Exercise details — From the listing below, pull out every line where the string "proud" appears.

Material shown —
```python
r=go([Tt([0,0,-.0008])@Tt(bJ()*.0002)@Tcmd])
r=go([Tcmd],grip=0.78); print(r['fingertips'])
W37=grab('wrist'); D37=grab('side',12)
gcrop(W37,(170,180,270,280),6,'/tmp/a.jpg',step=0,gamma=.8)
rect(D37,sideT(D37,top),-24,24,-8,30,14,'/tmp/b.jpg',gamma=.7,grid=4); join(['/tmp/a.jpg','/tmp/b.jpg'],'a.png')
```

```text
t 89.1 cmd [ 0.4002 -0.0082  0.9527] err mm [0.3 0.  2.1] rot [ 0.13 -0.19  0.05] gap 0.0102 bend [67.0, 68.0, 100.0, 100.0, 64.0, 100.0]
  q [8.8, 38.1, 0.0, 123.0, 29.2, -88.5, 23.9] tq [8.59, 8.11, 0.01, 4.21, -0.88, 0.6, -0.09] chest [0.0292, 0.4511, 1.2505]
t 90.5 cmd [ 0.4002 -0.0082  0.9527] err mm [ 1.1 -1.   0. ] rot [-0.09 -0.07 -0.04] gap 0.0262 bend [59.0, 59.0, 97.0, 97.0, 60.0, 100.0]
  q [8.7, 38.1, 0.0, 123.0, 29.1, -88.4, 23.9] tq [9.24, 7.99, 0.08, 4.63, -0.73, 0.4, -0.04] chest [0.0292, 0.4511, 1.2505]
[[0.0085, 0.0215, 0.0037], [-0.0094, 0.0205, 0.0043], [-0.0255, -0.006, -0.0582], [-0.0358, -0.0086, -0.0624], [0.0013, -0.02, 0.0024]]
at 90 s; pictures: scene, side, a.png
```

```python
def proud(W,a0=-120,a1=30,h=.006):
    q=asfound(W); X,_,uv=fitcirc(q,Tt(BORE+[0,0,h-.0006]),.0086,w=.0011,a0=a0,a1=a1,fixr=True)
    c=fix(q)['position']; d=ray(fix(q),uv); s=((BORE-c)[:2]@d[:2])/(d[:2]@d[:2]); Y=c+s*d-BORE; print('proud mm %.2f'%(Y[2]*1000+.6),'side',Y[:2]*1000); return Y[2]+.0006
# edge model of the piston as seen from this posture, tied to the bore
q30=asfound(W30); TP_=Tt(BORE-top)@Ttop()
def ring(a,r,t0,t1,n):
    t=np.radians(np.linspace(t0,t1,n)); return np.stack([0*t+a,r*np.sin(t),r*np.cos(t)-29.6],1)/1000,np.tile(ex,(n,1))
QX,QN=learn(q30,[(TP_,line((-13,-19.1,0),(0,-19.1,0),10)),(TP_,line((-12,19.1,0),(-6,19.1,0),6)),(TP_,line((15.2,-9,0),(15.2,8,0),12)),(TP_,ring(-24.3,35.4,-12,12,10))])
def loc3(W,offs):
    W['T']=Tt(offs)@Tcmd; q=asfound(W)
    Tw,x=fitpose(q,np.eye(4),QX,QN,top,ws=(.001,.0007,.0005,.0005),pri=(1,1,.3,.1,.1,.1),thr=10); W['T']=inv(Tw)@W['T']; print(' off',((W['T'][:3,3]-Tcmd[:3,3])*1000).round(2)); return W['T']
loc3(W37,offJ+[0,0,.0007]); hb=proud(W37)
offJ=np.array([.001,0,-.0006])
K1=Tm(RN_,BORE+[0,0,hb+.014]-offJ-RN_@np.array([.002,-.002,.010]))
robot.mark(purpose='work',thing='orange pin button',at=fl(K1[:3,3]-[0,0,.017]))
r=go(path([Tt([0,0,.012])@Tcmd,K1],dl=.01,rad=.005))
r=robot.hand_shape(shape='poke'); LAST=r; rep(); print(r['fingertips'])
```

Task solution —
def proud(W,a0=-120,a1=30,h=.006):
    c=fix(q)['position']; d=ray(fix(q),uv); s=((BORE-c)[:2]@d[:2])/(d[:2]@d[:2]); Y=c+s*d-BORE; print('proud mm %.2f'%(Y[2]*1000+.6),'side',Y[:2]*1000); return Y[2]+.0006
loc3(W37,offJ+[0,0,.0007]); hb=proud(W37)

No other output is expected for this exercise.